LA CARTOLINA DI NAPOLI
di Silvana D’Andrea
Sono sempre poche le parole per descrivere la bellezza del lungomare di Napoli e il Vesuvio che si staglia maestoso sullo sfondo del golfo.
Con il sole o la pioggia, la sua bellezza rimane inalterata, è la boccata d’aria dei Napoletani, è l’emozione dei turisti, è la passeggiata che ti regala la serenità.
E’ un’immagine cartolina, suggestiva che ha viaggiato nella storia.
Fu raffigurata nel Quattrocento con la tavola Strozzi” vista dal mare nella sua estensione e con altri due dipinti del Vesuvio contornato, però, dai costumi tipici campani.
Nel 1600, la cartografia napoletana produceva soltanto una grande quantità di immagini storiche, rilievi topografici urbani, per utilità tecnica e militare che, per renderla fortificata rase al suolo una quantità di preziosi monumenti . L’incomparabile bellezza del suo golfo rimase inalterata e fu l ’eterna ispirazione di poeti, disegnatori napoletani che la plasmarono con le gouaches”(,guazzo) un dipinto con acquerello e pennellate rapide (per non far essiccare il colore) su tavolette, fogli, tele inamidate e pezzi di carta: una pittura dal vero, fedele alla percezione ottica della realtà.
Ogni singolo panorama, monumento, luogo di interesse archeologico o storico, fu inserito in scene di vita quotidiana, nelle cerimonie religiose o laiche, come le danze.
Furono involontari creatori del “ vedutismo napoletano”e si contrapposero alla maestria dei pittori Caravaggeschi della scuola napoletana seicentesca fondata sulla pittura d’immaginazione, con paesaggi che fungevano da sfondo scenografico di personaggi divini e storici.
La pittura realistica fu reinventata, ricostruita idealmente, mantenendo la fedeltà della luce e dei colori.
Ebbe una maggiore fioritura nel secolo successivo(1700), quando Napoli, ritornata capitale del Regno, rappresentò un museo integrante per i patrimoni culturali, religiosi, storici, artistici.

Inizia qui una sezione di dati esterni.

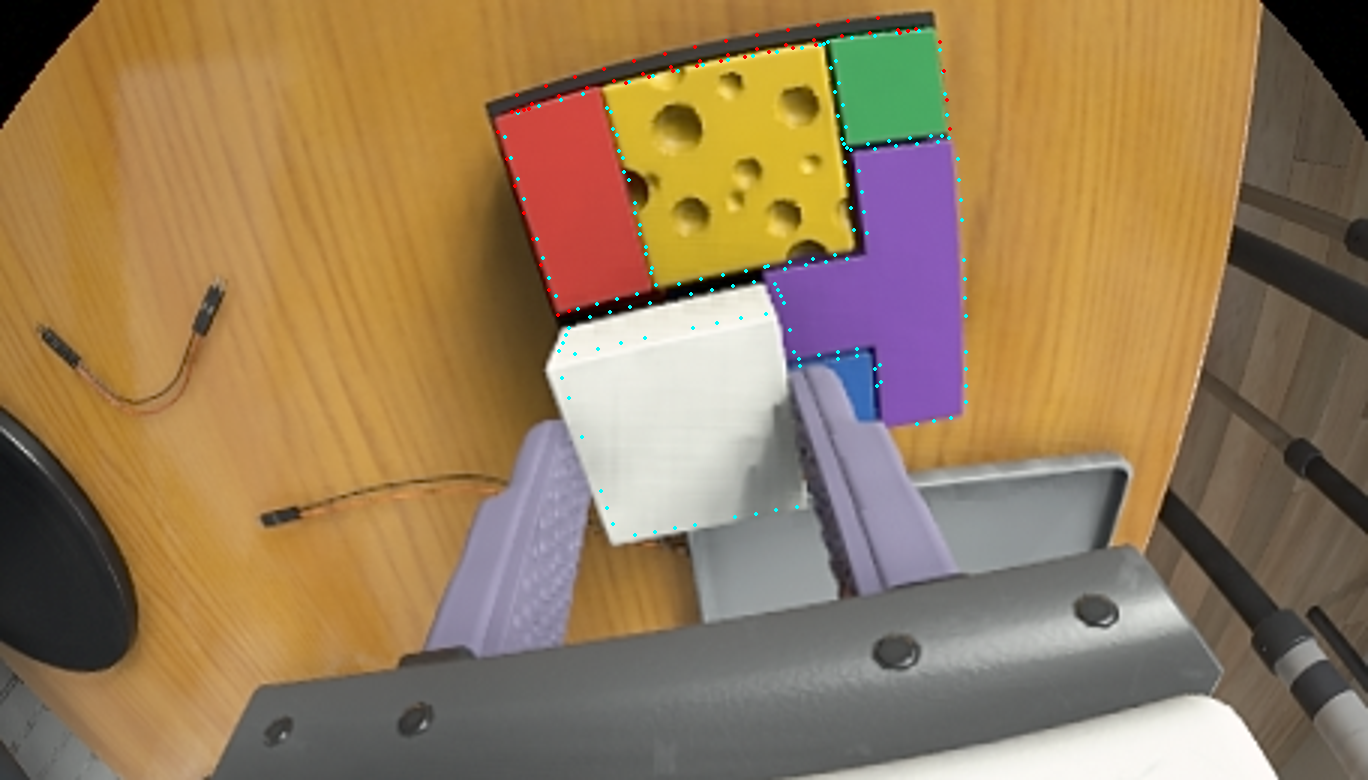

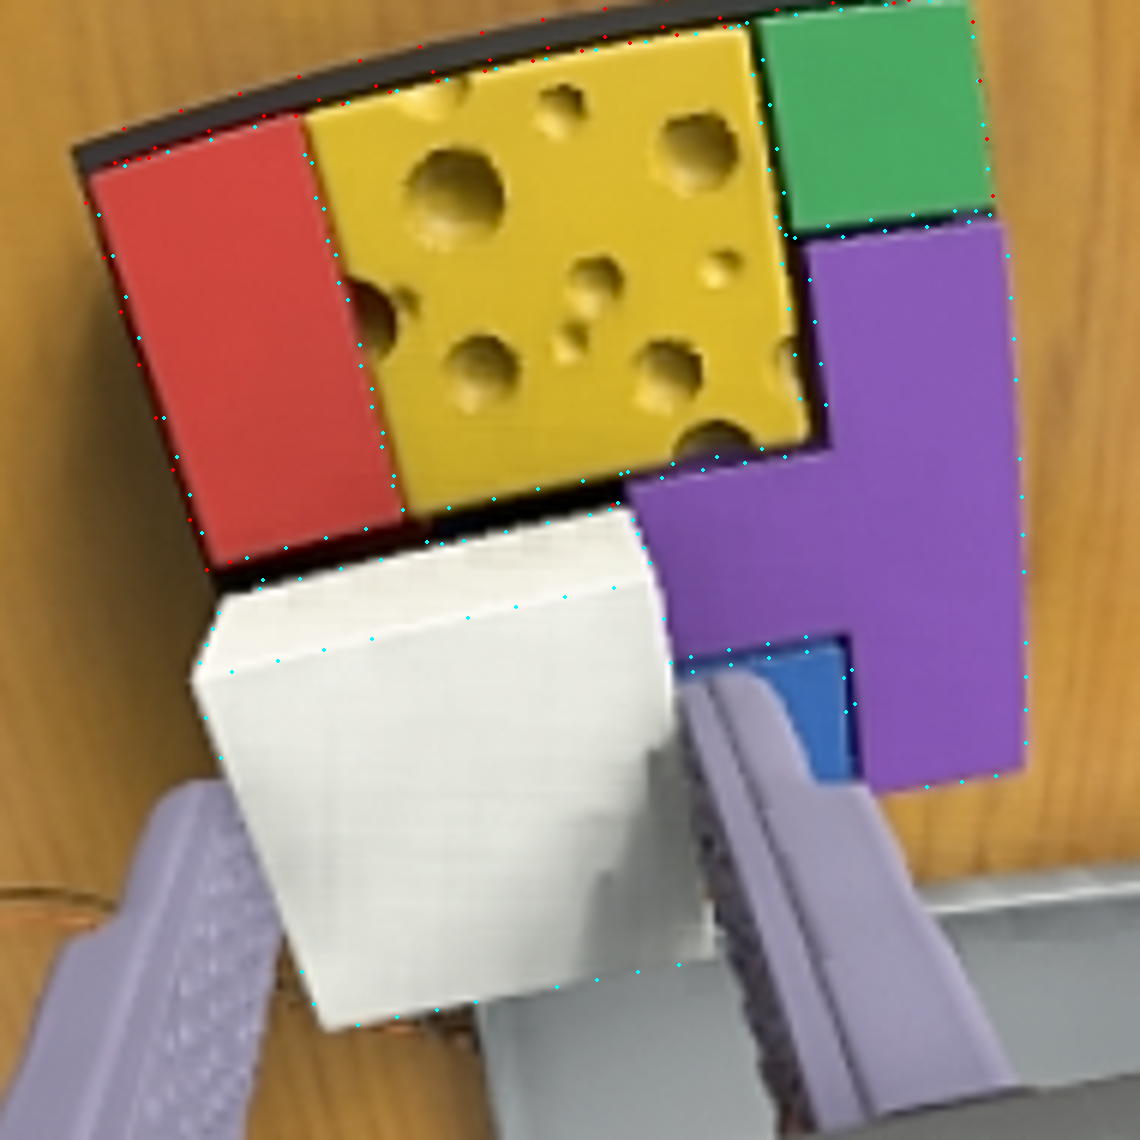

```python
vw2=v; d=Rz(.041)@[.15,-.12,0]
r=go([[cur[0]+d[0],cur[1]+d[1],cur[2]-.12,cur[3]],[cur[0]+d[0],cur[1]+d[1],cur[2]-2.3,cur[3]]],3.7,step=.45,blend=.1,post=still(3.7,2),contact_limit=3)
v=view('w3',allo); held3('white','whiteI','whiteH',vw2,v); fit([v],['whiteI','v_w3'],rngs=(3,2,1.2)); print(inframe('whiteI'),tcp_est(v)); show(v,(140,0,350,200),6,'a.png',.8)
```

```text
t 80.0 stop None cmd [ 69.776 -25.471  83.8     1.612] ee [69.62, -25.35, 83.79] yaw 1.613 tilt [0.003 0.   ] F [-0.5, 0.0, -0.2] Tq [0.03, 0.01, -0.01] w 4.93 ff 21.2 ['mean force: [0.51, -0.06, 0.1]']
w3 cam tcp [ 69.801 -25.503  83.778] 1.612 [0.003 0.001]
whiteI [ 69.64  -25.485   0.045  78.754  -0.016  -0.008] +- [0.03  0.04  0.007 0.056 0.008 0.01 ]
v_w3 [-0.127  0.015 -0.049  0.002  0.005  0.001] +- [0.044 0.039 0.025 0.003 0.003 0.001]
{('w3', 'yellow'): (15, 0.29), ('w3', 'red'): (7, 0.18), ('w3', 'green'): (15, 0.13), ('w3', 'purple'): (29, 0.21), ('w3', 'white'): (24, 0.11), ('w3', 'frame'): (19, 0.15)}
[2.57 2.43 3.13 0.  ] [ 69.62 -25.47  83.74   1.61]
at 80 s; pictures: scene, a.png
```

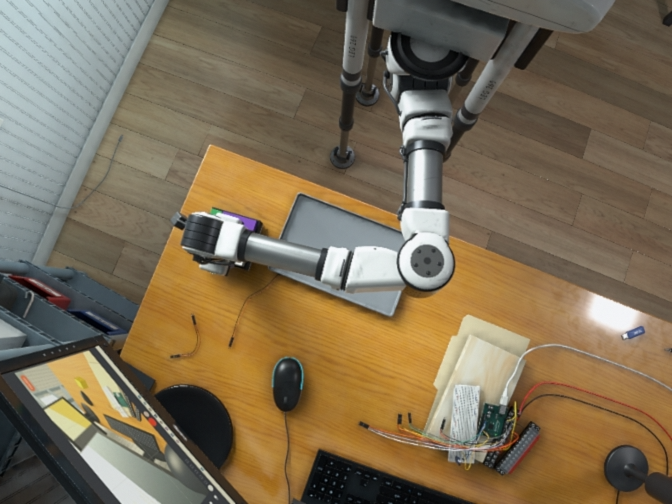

Accogliente per il clima, i panorami e il florido mercato di coralli, legni intarsiati, ceramiche, prodotti enogastronomici, fu un’irrinunciabile tappa finale del Grand Tour ,il viaggio di formazione in Italia dei giovani rampolli dell’aristocrazia europea.
La presenza di sir William Hamilton della corte borbonica, appassionato di archeologia, strenuo sostenitore dei primi scavi di Pompei ed Ercolano, favorì l’arrivo dei ricchi grantourists, artisti, letterati, poeti che, a testimonianza del viaggio compiuto, acquistarono le artigianali gouaches dipinte su carta con collanti vegetali, leggere e facilmente trasportabili; così anche scritti, libri e le preziose ante litteram, primitive guide turistiche che mostrarono la città in tutti i suoi aspetti.

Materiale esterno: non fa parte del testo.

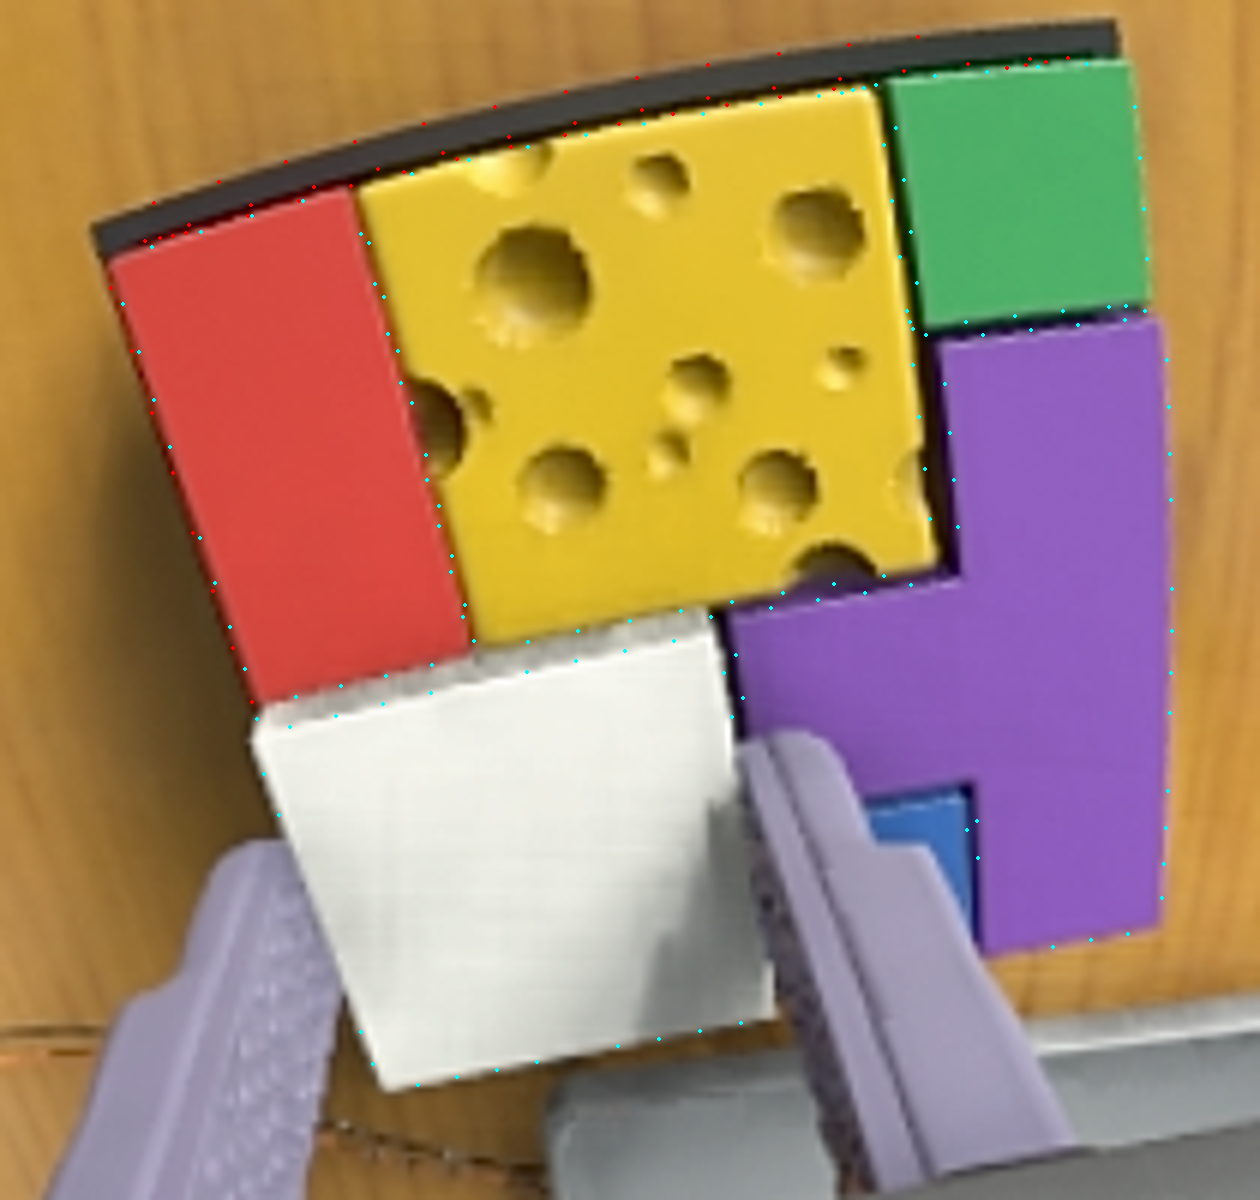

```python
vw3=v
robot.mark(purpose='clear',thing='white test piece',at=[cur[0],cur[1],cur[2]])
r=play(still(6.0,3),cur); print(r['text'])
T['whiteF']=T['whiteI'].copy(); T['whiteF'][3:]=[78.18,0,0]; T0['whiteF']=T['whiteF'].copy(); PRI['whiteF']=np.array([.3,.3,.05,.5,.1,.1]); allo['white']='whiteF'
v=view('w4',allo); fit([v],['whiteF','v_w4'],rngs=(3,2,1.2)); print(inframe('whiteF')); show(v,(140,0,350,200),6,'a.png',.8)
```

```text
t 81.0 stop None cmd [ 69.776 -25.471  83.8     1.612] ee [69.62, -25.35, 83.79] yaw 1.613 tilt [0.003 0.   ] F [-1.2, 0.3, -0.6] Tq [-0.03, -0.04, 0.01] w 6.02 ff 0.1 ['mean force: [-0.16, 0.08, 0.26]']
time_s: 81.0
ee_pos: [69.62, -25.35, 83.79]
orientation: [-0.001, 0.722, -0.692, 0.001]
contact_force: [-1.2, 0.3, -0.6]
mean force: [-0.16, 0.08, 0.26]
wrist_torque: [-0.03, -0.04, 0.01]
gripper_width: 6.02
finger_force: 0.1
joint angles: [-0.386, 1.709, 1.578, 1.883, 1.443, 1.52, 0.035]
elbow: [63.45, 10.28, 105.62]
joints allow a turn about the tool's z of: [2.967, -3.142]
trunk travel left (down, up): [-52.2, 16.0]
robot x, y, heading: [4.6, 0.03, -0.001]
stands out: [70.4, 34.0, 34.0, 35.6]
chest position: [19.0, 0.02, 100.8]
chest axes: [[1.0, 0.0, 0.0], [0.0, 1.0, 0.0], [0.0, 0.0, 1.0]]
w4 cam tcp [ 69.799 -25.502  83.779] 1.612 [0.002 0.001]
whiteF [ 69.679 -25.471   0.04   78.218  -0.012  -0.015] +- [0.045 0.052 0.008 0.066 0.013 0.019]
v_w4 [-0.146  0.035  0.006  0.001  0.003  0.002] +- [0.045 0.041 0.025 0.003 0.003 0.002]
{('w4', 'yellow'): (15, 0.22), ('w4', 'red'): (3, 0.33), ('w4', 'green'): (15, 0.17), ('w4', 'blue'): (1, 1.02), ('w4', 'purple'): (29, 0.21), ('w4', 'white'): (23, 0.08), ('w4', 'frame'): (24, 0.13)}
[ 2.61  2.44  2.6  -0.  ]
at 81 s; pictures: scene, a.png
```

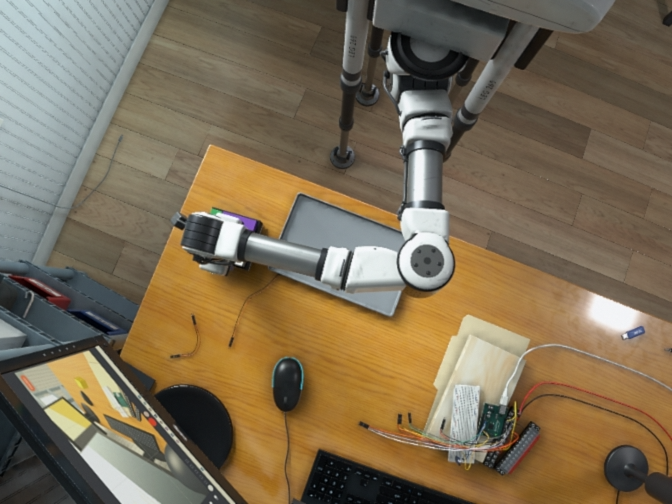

Napoli e i suoi dintorni, con le isole, divennero mete del turismo internazionale. Moltissimi viaggiatori artisti, paesaggisti stranieri si trasferirono nella capitale del Sud, per studiare la tecnica pittorica.
Nell’Ottocento la Gouaches napoletana si era rinnovata con nuove vedute: dalla raffigurazione di gruppi di popolani, con i mestieri napoletani, con centinaia di scene, una serializzazione iconografica che si inserì nel più vasto movimento artistico internazionale.

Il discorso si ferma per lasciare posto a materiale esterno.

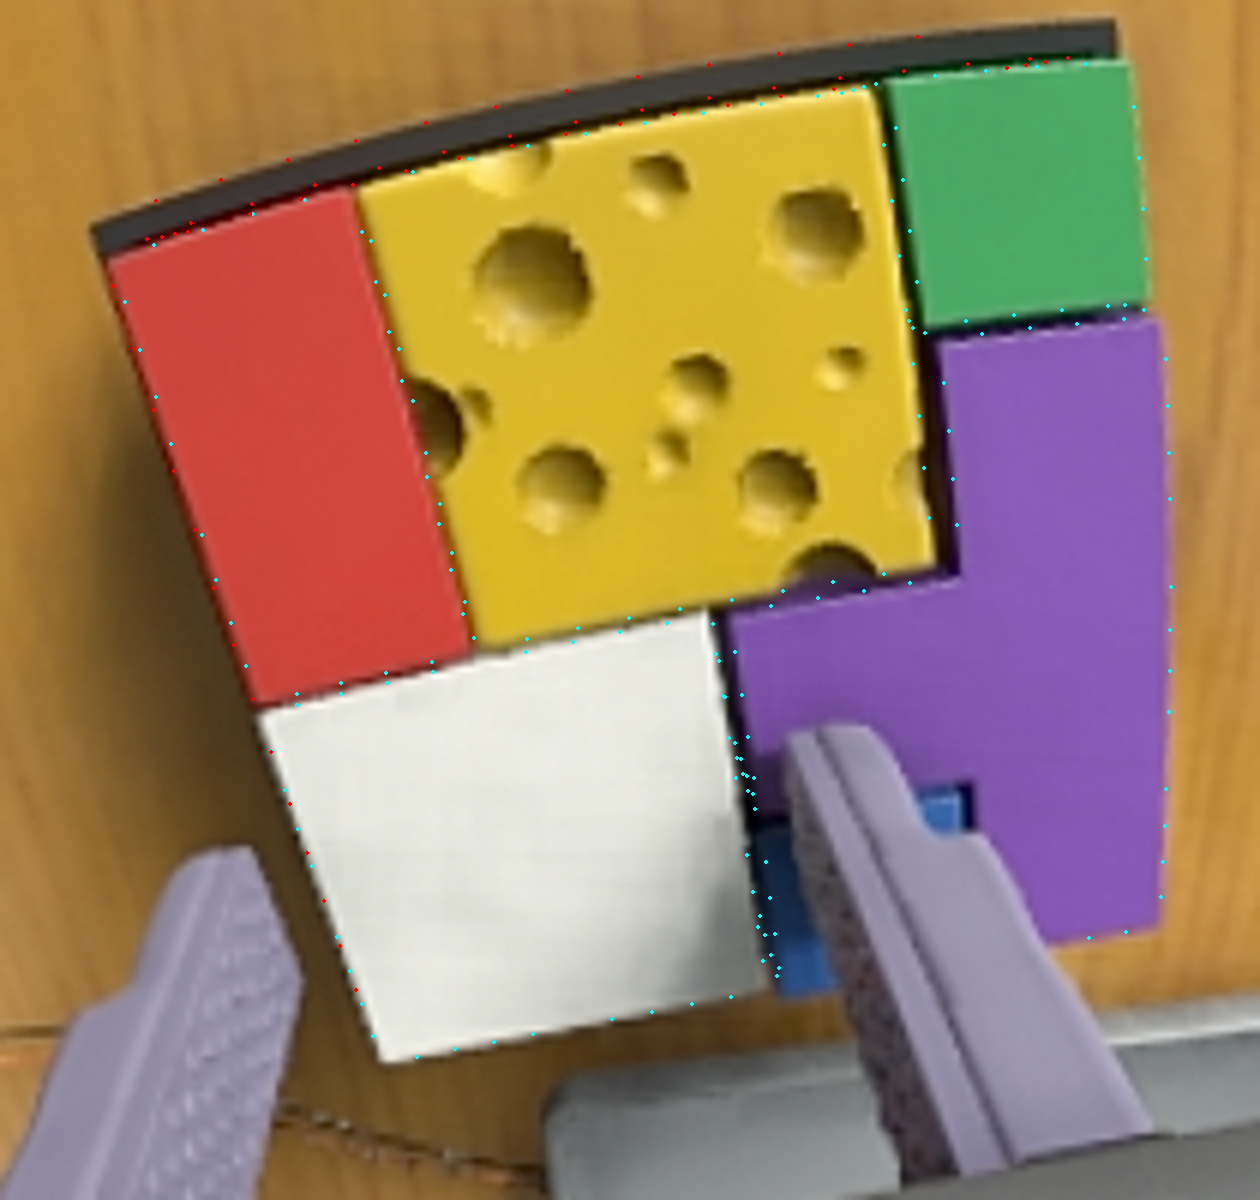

Nel 1810 un vedutista olandese Anton Sminck van Pitloo,e con un folto stuolo di artisti inglesi, francesi e italiani, , fondò la Scuola di Posillipo.
Con loro, Giacinto Gigante approdò ad un paesaggio trasfigurato dalla luce sperimentando una tecnica ad acquerello con cui riprodusse nelle proprie tele la sua Napoli, fotografando luoghi inediti di grande interesse.
Hackert con Pitloo furono gli iniziatori del rivoluzionario paesaggio romantico con una natura selvaggia ripresa “En plein air” all’aperto .
Posillipo era la meta preferita di Pitloo dove dipingeva i particolari scorci della veduta cittadina sul golfo con la Pines pinea in primo piano, un artificio compositivo per dare profondità al paesaggio che si spingeva fino all’orizzonte chiuso dal Vesuvio.
La svolta radicale dell’immagine di Napoli si ebbe nel 1890 agli albori della fotografia, divenendo simbolo dell’oleografia napoletana “a cartulina e’Napule con il pino”. Fu anche una canzone che Gilda Mignonette lanciò in una Piedigrotta a New York e che commosse migliaia di emigranti napoletani: E soffro mille spasimi,/nel cuore ho una spina/quando confronto l’America/ con questa cartolina.